Ever since hearing the sad news of Gerda’s passing, I’ve found myself drawn, day after day, to one video after another of Gerda’s charismatic delivery of her personal, heart wrenching experiences so inhumane as to see me utterly mesmerized by the dynamic strength of character necessary for Vivian’s mother to stand and speak from podiums throughout the world while quietly describing the enslaved, starved, broken hearted young girl she had been, who, having been brutalized within unbearable captivity by the Nazis for years, had endured a freezing death march of 350 miles, over three excruciating months, that saw only 120 women (of the thousands who had literally been walked to death), survive so as to find herself herded roughly into an empty factory where Gerda had known that the Nazis had planned to blow up these skeletal inmates—however—
Rather than having been murdered in cold blood as had been true of her beloved family, friends and millions of Jewish families across Europe, my friend Vivian’s beloved mother had been liberated by rainfall (defusing the bomb), followed by the arrival of a jeep in which two American soldiers had jumped out, one of whom had been so handsome as to have looked god-like to Gerda, who, having been unwashed for more than three years, could not believe her eyes when he’d, literally, opened the door, separating slavery from freedom as he invited emaciated twenty year old Gerda to precede him as she, ever so slowly, made her way forward toward liberation and life, and as months passed in which Kurt Klein fell in love with this 69 pound survivor of the Holocaust (perpetrated upon innocent people by a maniacal mind that had convinced countless men, women and children that torturing, murdering and stealing the belongings of Jewish families had need be done for the good of the tall, blond, blue eyed master race—to which dark haired, dark eyed, small in stature Adolph Hitler did not belong) Gerda Weissmann Klein, having found solace within the safe haven of her beloved husband Kurt’s loving embrace, became an openly loving wife, mother, grandmother, great grandmother and an American citizen while she’d developed into a remarkable woman of valor, renown for having courageously dedicated her life to liberty, freedom and the pursuit of happiness for all of mankind, throughout the world in hopes that inhumane treatment concerning the elimination of human beings based in the Nazi’s devilish evil systematic organization of genocide would never be repeated
Thank goodness I can write what I feel, for this reason—Feeling my mind swelling with a soul stirring reverential emotional reaction that proves so deeply heartfelt as to course throughout my entire body suggests that any attempt on my part to speak of Gerda’s harrowing experiences culminating in her courageous global leadership would render me speechless, for sure.
Had my grandparents (born and raised in Poland) not fled from pogroms (unprovoked mob attacks in which Jewish families were beaten, raped, killed and burned out), terrorizing my family’s shtetl (small town in which the Jewish population had been forced to live, most usually, in poverty), Gerda’s descriptions of murder, slavery. systematic starvation, death marches and the horrors of day to day survival in concentration camps scattered throughout Europe, could have been my own.
I remember feeling spellbound, my attention held utterly rapt, while listening to both of my grandmas relating the hellish personal stories of their youth.
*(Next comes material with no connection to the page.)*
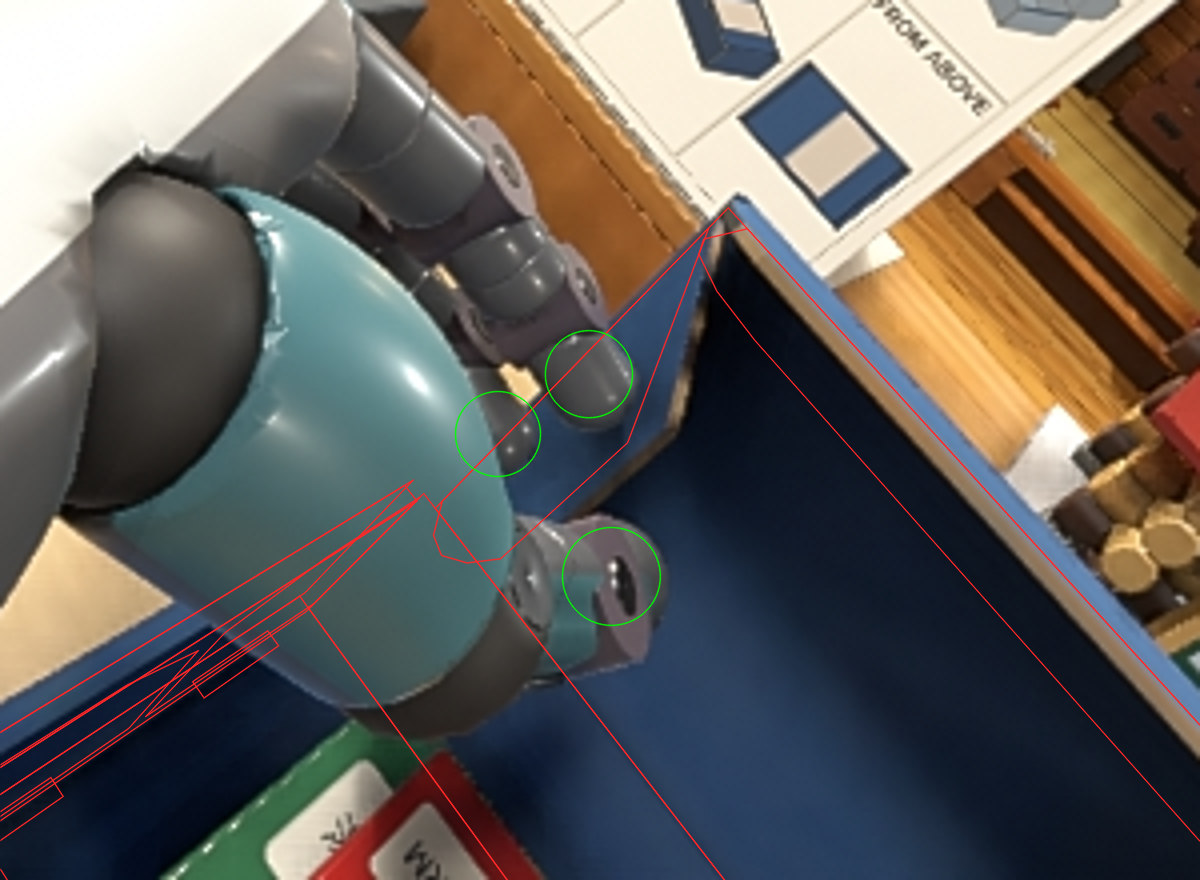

As young mothers, they’d hidden with their terrified children in the bushes whenever the Cossacks, literally on horseback, galloped through the shtetl, crashing through their front doors, ransacking their meager belongings, followed by torching their homes for nothing other than mean minded pleasure derived from a sick sense of self empowerment over the downtrodden.
I remember my sense of horror upon hearing of my grandma’s kindhearted neighbor, who, while hiding her family in the bushes with my grandma’s family, had placed her hand over her crying child’s mouth only to find that once the rampage was over, her beloved child, whose terrified sobs had been stifled, had smothered and died in her deeply shocked, desperately bereaved mother’s lap.
Stories detailing my grandparents’ travails and tribulations. both in Europe and as penniless immigrants, newly arrived via steerage within the bowels of ocean-going, merchant vessels bound for the USA, can be found in posts penned early on within my blog.
Thank goodness, my inquisitive young mind had thought to ask my grandmas many questions, which saw my grandparents responses reaching into their memory banks so as to withdraw personal experiences so shocking as to have saddened the heart of the child at their knee (that would be me) immeasurably and thus, indelibly.
Thank goodness, my mother’s parents and my father’s parents had chosen to flee to The United States years before Hitler’s rise to power, as antisemitism proves as old as the historical timeline is long.
Just today, I learned that, during recent years, my sister-in-law, Marian, had been the speech pathologist, who’d worked with several of Gerda’s great-grandsons in one of the states that borders my own. Suggesting, yet again—It’s a small, small world, after all—and that’s especially true whenever Jewish geography comes into play.